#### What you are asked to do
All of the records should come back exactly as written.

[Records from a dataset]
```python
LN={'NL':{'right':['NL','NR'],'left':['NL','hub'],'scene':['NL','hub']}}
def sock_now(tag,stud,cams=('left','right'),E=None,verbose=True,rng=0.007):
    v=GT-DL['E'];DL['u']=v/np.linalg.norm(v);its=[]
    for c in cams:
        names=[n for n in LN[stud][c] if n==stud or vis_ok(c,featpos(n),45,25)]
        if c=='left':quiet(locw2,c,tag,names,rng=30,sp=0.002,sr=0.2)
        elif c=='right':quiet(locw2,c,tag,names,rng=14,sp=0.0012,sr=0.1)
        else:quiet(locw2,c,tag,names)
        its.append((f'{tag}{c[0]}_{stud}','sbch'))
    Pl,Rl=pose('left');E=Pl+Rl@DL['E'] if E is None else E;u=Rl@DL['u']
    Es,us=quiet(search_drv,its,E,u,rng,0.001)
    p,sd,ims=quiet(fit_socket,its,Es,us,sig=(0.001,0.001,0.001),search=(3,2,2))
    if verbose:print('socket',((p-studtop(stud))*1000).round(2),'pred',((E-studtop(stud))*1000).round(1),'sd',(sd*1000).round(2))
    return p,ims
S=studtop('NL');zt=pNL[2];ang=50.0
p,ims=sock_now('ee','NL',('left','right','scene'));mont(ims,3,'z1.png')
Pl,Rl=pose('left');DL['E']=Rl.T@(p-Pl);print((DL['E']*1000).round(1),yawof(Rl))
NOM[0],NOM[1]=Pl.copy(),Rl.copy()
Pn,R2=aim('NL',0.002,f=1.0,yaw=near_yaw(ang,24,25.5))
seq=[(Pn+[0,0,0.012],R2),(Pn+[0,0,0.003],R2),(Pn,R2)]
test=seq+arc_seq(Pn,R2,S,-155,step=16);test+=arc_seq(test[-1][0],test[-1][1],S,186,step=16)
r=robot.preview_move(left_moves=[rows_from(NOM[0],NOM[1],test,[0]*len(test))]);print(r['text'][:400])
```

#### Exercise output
```python
LN={'NL':{'right':['NL','NR'],'left':['NL','hub'],'scene':['NL','hub']}}
def sock_now(tag,stud,cams=('left','right'),E=None,verbose=True,rng=0.007):
    v=GT-DL['E'];DL['u']=v/np.linalg.norm(v);its=[]
    for c in cams:
        names=[n for n in LN[stud][c] if n==stud or vis_ok(c,featpos(n),45,25)]
        if c=='left':quiet(locw2,c,tag,names,rng=30,sp=0.002,sr=0.2)
        elif c=='right':quiet(locw2,c,tag,names,rng=14,sp=0.0012,sr=0.1)
        else:quiet(locw2,c,tag,names)
        its.append((f'{tag}{c[0]}_{stud}','sbch'))
    Pl,Rl=pose('left');E=Pl+Rl@DL['E'] if E is None else E;u=Rl@DL['u']
    Es,us=quiet(search_drv,its,E,u,rng,0.001)
    p,sd,ims=quiet(fit_socket,its,Es,us,sig=(0.001,0.001,0.001),search=(3,2,2))
    if verbose:print('socket',((p-studtop(stud))*1000).round(2),'pred',((E-studtop(stud))*1000).round(1),'sd',(sd*1000).round(2))
    return p,ims
S=studtop('NL');zt=pNL[2];ang=50.0
p,ims=sock_now('ee','NL',('left','right','scene'));mont(ims,3,'z1.png')
Pl,Rl=pose('left');DL['E']=Rl.T@(p-Pl);print((DL['E']*1000).round(1),yawof(Rl))
NOM[0],NOM[1]=Pl.copy(),Rl.copy()
Pn,R2=aim('NL',0.002,f=1.0,yaw=near_yaw(ang,24,25.5))
seq=[(Pn+[0,0,0.012],R2),(Pn+[0,0,0.003],R2),(Pn,R2)]
test=seq+arc_seq(Pn,R2,S,-155,step=16);test+=arc_seq(test[-1][0],test[-1][1],S,186,step=16)
r=robot.preview_move(left_moves=[rows_from(NOM[0],NOM[1],test,[0]*len(test))]);print(r['text'][:400])
```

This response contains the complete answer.